Denver fund manager dishes on driverless

Lazarus Borus Abrams

Justin Borus (left) and Brian Abrams of investment firm Lazarus. Photo by Aaron Kremer.

During a coffee meeting in Cherry Creek, fund manager Justin Borus excused himself to do something he believes soon will be a quaint memory: feed the meter.

Borus is managing partner of the Denver investment firm Ibex, which launched as Lazarus in 2003 and rebranded this month.

Ibex’s newest hunch is that driverless cars will boost some businesses and kill others – including paid parking.

It’s a thesis Borus has been debating for three years, and his firm spent the last two years working on a feasibility study.

The Ibex Driverless fund launched this month. Borus said Ibex, which currently has $250 million under management, is targeting a $100 million raise for the driverless fund within the next year.

The fund takes long positions in businesses that Ibex thinks will accelerate in a driverless world, like car batteries and software that stops hackers from hijacking cars.
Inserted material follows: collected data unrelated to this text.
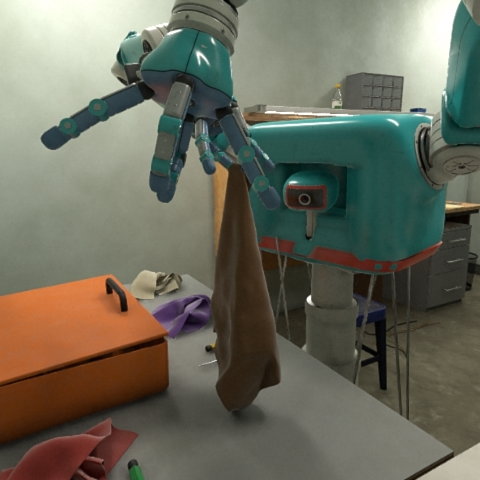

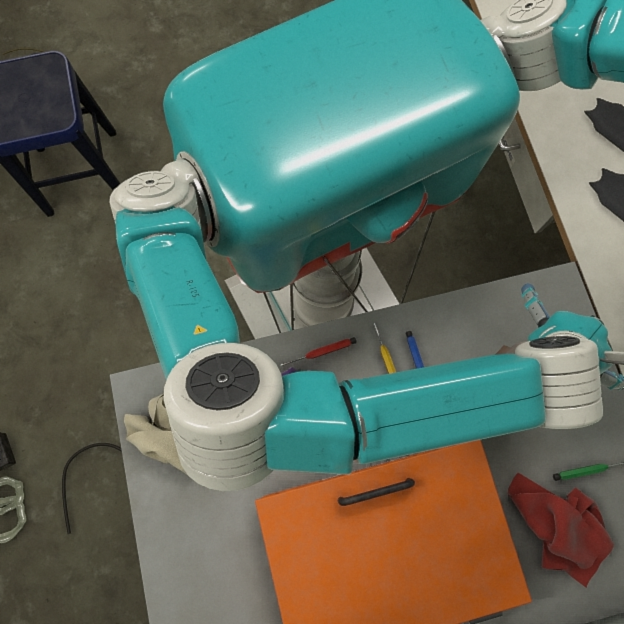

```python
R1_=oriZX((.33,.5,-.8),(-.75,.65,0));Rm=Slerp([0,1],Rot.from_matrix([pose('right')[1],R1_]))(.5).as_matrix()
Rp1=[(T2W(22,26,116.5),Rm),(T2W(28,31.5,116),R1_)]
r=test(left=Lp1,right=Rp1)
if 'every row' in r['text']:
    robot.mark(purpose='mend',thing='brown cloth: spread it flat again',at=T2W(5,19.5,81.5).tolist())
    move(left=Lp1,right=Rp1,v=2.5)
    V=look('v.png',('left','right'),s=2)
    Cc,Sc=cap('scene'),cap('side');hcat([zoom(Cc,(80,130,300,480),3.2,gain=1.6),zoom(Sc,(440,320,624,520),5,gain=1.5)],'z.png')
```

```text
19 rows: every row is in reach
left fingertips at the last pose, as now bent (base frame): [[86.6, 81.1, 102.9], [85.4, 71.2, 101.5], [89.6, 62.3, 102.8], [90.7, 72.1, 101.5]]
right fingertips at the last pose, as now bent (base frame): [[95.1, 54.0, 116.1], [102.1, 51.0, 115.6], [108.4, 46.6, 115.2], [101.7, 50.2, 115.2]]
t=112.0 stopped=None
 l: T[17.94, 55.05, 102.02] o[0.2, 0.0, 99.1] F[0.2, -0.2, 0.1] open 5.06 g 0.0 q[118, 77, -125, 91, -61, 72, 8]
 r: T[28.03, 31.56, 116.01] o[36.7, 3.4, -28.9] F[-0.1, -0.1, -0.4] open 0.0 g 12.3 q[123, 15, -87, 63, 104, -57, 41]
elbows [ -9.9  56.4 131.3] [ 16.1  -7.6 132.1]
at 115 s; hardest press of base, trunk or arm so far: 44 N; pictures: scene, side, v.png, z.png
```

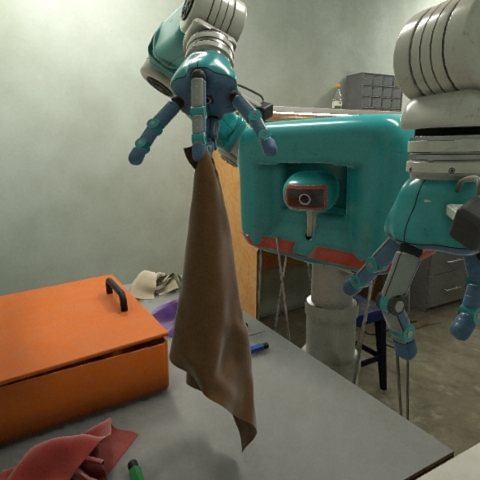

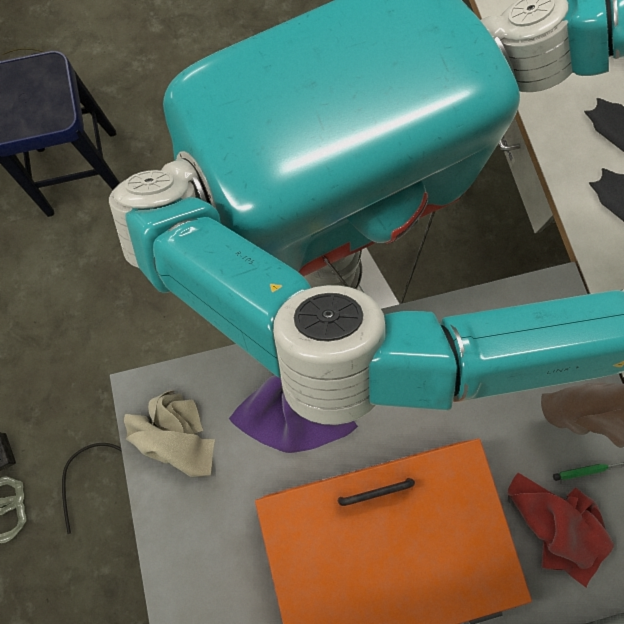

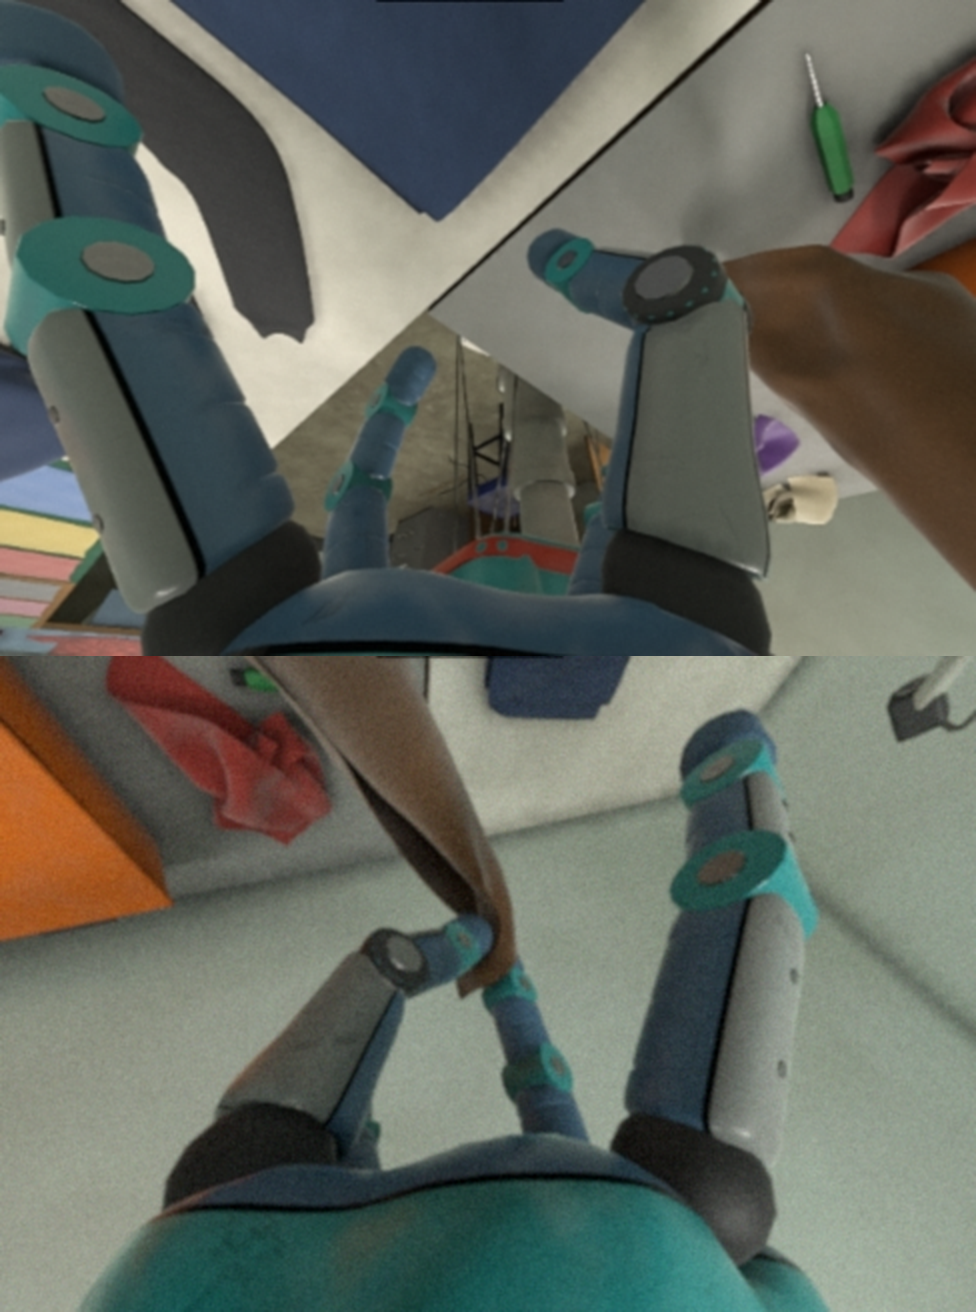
On the short side, the fund bets against entities – say, roadside motels – that Ibex thinks will be left out in the cold.

The following is an edited transcript.

BusinessDen: There aren’t that many driverless cars to serve right now. So are there companies out there to bet on?

Justin Borus: One of the misconceptions that people have is thinking that this is 20, or 30, or 40 years off. This is within two years. And we believe it’ll be not only the biggest technological disruption of our lifetimes, but it’ll be the quickest adoption in the last hundred years.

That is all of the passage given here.